Objectives — Pancreatic adenocarcinoma (PAC) is a debilitating disease. We sought to analyze symptom burden and trajectories after diagnosis of PAC and identify predictors of severe symptoms for nonresected patients.

Methods — This was a retrospective review of linked administrative healthcare databases examining patients with PAC not undergoing resection. Primary outcome was severe patient-reported symptoms (Edmonton Symptom Assessment System ≥7). Multivariable modified Poisson regression models were used to identify factors associated with reporting severe symptoms.

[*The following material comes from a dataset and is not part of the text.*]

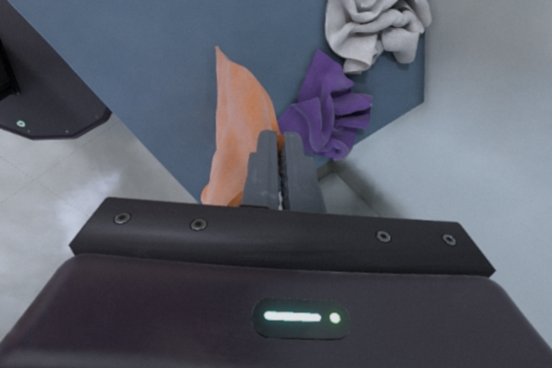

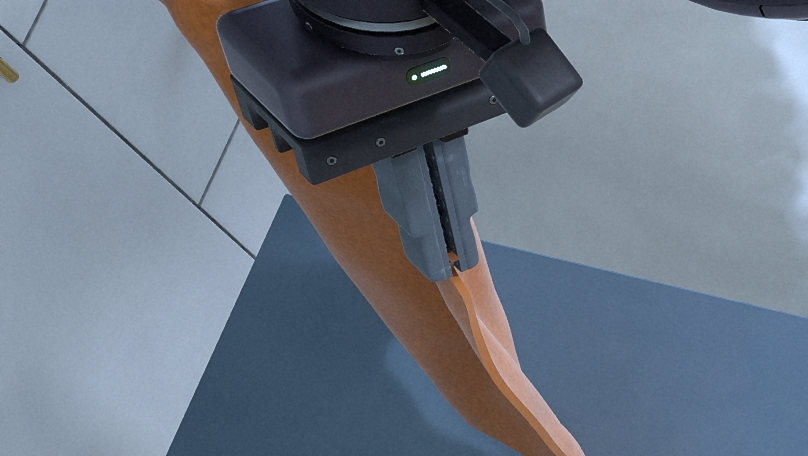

Results — A total of 10,753 symptom assessments from 2168 patients were analyzed. The median age was 67 years, and 47% were female; median survival was 7 months. Most common severe symptoms were tiredness (54.7%), anorexia (53.6%), overall impaired wellbeing (45.3%), and drowsiness (37.1%). Severity of symptoms decreased 1 month after diagnosis and plateaued 4 months after diagnosis. Female sex, comorbidities, and older age were associated with reporting severe symptoms; recent radiation treatment and residence in a rural community were associated with reporting less severe symptoms.

Conclusions — The prevalence of severe symptoms in patients with nonresected PAC was high, but potentially modifiable. We identified vulnerable groups of patients that may benefit from focused interventions. This information is important for patient counseling and design of supportive care strategies.



Mavros MN, Davis LE, Hallet J, Tung S, Mahar AL, Bubis LD, Hammad A, Zhao H, Earle CC, Barbera L, Coburn NG. Pancreas. 2020; 49(8):1083-9. Epub 2020 Aug 4.